Another topic in the shifting medical sands is attribution. Names. We keep renaming things, as if by doing so, we somehow expunge the past and wipe the slate clean. Take, for example, disease that is spread by sexual contact. Historically, of course it seemed appropriate to name it by its source. So the appearance of Syphilis in Naples after a fifteenth century French invasion naturally suggested the condition be termed the ‘French Disease’. Some offense was likely taken, so after a while, this and other ‘social diseases’ as they were also once called, were renamed venereal diseases -VD for short. And then, as people began to stigmatize that term, it was changed to Sexually Transmitted Disease -STD. Well, you guessed it: same result. So poof, it is now STI: sexually transmitted infection. Of course, some terms clearly needed to be changed: Mongolism to Down Syndrome, for example. Or ‘retarded’ to something more politely descriptive such as ‘mentally challenged’.
Perhaps I am being too reductionist here, but you can see the changes: the wide to the narrow tie, the cuffed pants to… Well I’m sure you take my meaning. We are, as the curse has it, condemned to live in interesting times.
But as trivial as name changes might seem, and as revisionist as new attitudes to ageing could appear, there are some fundamental shifts occurring in Medicine that bespeak a new awareness of its role in patient care. There was a time when the doctor’s word was unquestioned -indeed unquestionable, given the hitherto arcane and unavailable sources of his knowledge. If you disagreed with the diagnosis you were free to leave and seek another opinion, but not to challenge. If mistakes were made, there was little hope of recourse or redress, little hope of discovering whether there had in fact been mistakes. Diseases take unexpected turns, surgical success is contingent: things are not always remediable.

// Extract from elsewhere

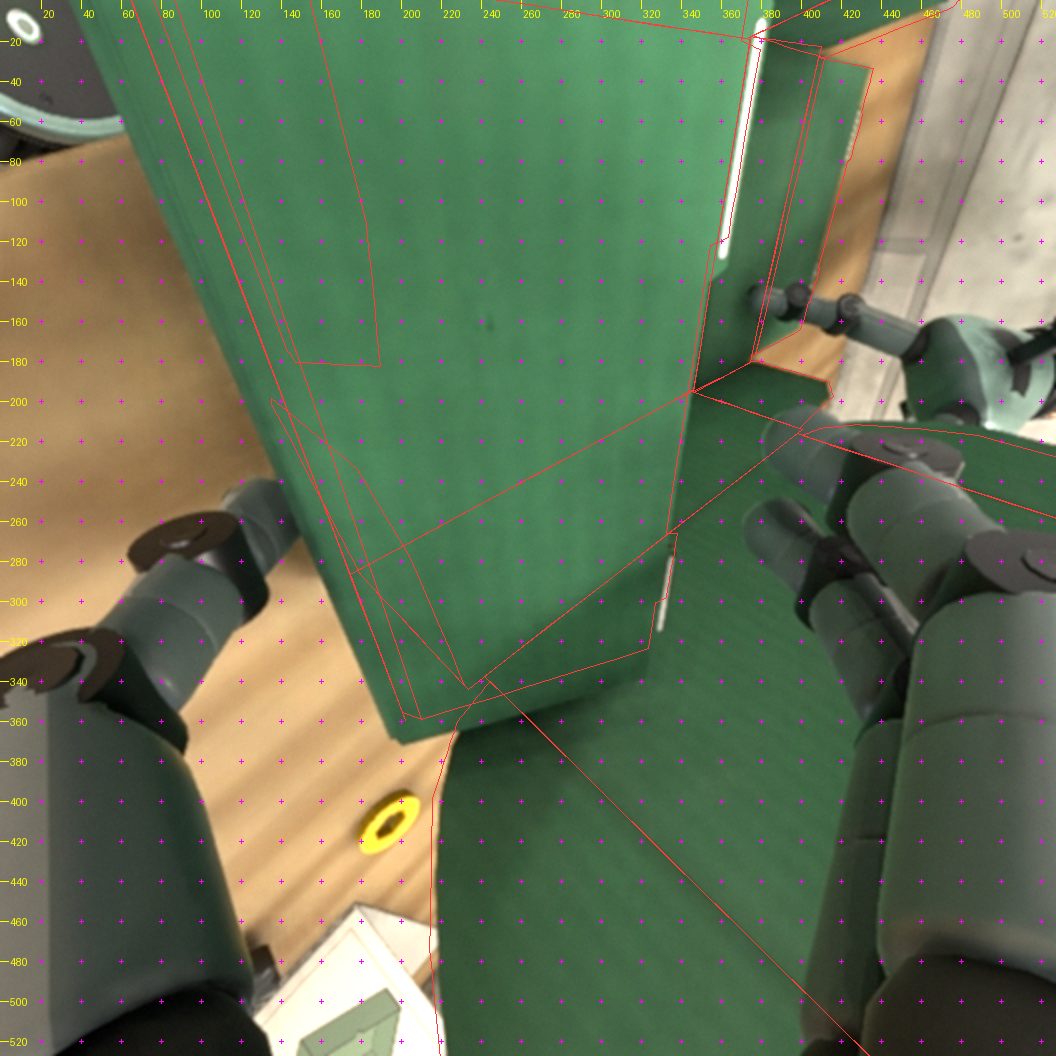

This is still the case, obviously, but doctors are becoming more open about explanations and patients about asking for them. It is still a work in progress to be sure, but there is reason for hope. There was a time when pride of place ruled even more than today, when to explain an outcome -to have to explain it- was akin to a subliminal admission of guilt. This is perhaps too severe a judgement, and yet there is a thread to the argument that seems to hold even today. But the hope lies in apology: the acknowledgement of fault, however tenuous and however unintended. It’s an affirmation, of sorts, for both parties; it’s a recognition that we share a common trait: none of us is perfect. We know that of ourselves; why should we not expect it and accept in others when they admit it? Especially if they admit it.

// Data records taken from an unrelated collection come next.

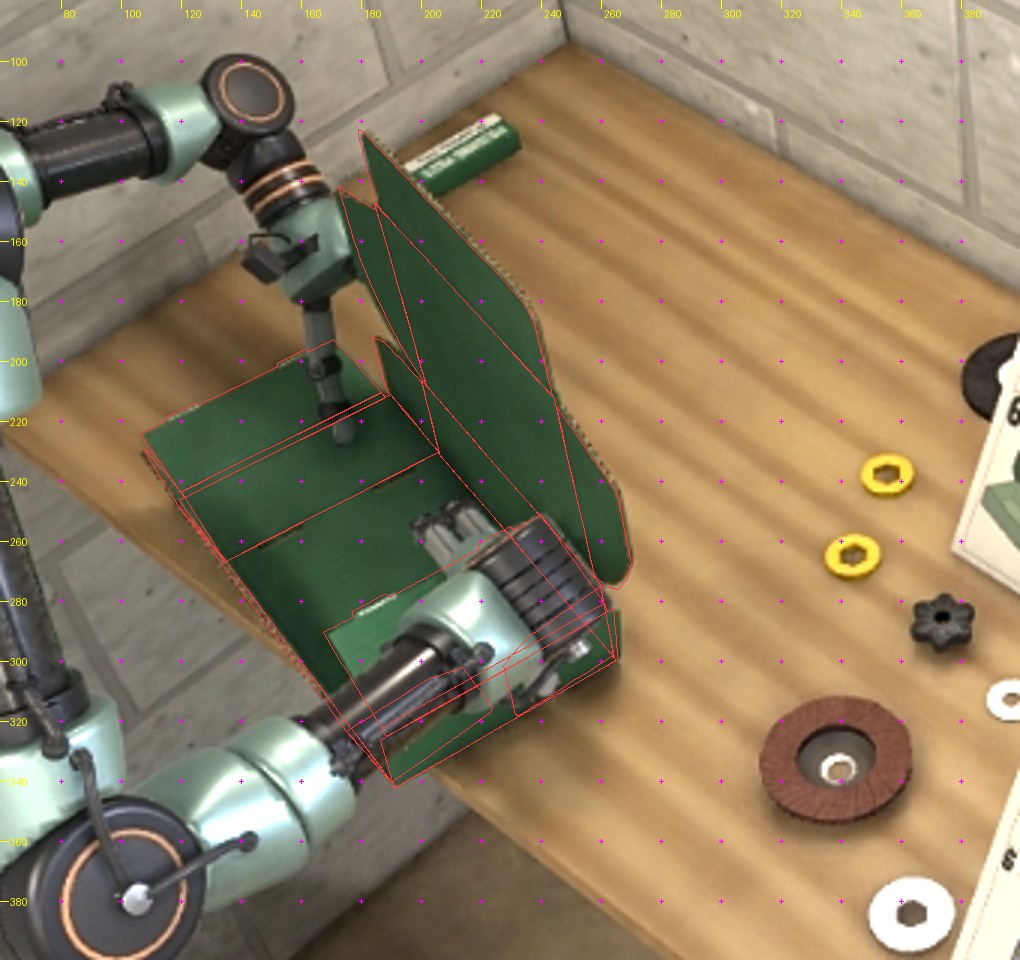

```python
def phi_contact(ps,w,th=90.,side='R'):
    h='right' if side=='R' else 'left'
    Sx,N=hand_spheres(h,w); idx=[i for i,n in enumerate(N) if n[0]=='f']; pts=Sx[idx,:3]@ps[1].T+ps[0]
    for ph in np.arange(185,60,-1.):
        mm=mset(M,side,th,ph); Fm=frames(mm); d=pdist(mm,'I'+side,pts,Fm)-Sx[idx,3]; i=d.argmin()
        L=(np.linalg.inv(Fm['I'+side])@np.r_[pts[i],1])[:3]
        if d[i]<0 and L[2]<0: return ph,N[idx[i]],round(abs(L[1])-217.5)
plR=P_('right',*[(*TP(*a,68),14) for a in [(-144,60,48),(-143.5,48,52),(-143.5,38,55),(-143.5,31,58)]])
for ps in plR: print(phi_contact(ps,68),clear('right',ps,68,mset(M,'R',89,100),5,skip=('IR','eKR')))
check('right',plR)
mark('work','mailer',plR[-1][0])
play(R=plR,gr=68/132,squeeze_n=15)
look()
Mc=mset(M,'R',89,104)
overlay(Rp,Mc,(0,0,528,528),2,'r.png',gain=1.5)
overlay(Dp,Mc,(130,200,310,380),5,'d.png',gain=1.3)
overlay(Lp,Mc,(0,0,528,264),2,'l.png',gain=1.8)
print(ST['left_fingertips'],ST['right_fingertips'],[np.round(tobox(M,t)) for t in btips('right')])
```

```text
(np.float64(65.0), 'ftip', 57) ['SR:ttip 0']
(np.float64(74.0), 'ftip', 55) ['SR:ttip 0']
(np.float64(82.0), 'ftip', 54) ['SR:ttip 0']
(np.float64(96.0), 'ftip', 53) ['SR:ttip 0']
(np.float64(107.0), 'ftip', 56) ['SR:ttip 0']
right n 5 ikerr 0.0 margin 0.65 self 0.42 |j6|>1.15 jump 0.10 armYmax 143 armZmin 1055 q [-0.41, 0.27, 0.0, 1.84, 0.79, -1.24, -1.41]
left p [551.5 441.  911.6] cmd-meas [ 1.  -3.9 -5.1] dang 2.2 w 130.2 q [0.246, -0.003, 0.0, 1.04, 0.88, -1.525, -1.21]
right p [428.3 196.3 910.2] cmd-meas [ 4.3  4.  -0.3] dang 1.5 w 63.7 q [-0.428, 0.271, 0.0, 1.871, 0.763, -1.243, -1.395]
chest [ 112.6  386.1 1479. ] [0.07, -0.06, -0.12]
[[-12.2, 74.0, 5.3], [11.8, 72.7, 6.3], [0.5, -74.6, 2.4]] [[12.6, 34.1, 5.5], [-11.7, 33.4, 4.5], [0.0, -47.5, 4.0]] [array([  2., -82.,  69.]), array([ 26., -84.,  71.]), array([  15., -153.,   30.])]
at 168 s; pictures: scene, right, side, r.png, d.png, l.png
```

“I’m sorry.” It may not solve the issue, but there’s a sort of resolution embedded within it. It may seem a faint hope that this will become the norm -naive perhaps- and yet I see it coming. It’s how one caring individual deals with another. An apology is a first step and a big one. Alexander Pope assessed it the best, I think: ‘To err is human, to forgive divine’. I’d like to think that both the profferance of an apology and its acceptance is a characteristic of humanity as well. It is also a first move in the slow dance to understanding what it means to offer care, or to accept it from another.